Let's assume that the landscape has n different attributes. For every attribute, there is a corresponding texture, for instance snow or grass. The mechanism works like this: Iterate through all pixels (x/y) in the heightmap and read the height-value at that location. Then, depending on the height, fetch the texture representing the attribute for a height-region and add that color to an output-texture at the same location (x/y). For example, a landscape that has height-values ranging from 0 to 255 could be divided like this:

  • 196-255: Snow
  • 128-195: Rock
  • 64-127: Grass
  • 0-63: Sand

The problem with this approach would be the very sharp edges on the output texture when two pixels border two regions. What would be way better is to fade the pixels from one region to another. To do that, there's need for a fading-function. 

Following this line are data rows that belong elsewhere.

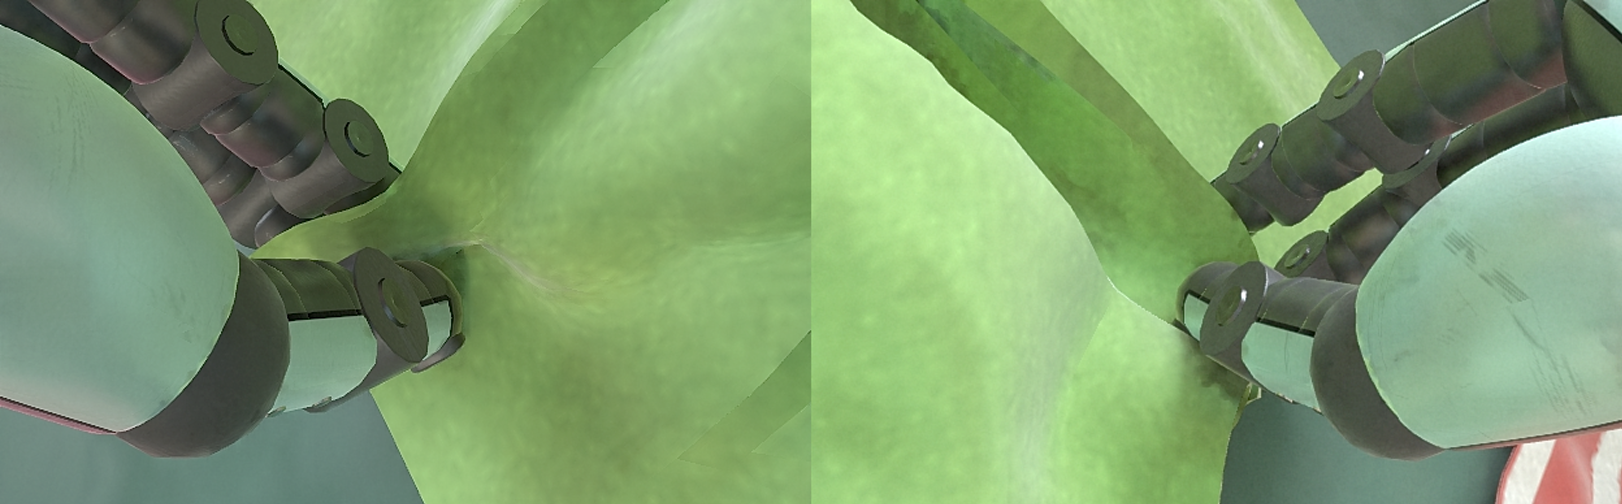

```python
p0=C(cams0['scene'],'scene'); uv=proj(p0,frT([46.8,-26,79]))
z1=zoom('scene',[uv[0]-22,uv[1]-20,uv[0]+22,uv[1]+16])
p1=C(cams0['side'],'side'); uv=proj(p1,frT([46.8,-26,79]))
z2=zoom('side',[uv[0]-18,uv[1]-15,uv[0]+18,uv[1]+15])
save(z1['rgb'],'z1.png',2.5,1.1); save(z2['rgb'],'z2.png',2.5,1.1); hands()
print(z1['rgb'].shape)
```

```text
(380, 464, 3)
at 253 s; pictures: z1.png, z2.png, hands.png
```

float texfactor(float h1, float h2, float w)
{
  float percent;
  percent = (w - std::abs(h1 - h2)) / w;
  
  if(percent < 0.0f) 
    percent = 0.0f;
  else if(percent > 1.0f) 
    percent = 1.0f;

  return percent;
}

The function shown in the sourcecode is a weighting-function[2] and has two parameteres h1 and h2, which represent two height-values, and a third parameter w that represents the absolute height of one region. What this function does is to return a percentage value that indicates wheter h2 is in a region defined by a representative value in that region h1, for instance the upper border. The last parameter is to adjust the height of one region, so in the case of four height-regions that equally divide a range of 256 values, w would be set to 64.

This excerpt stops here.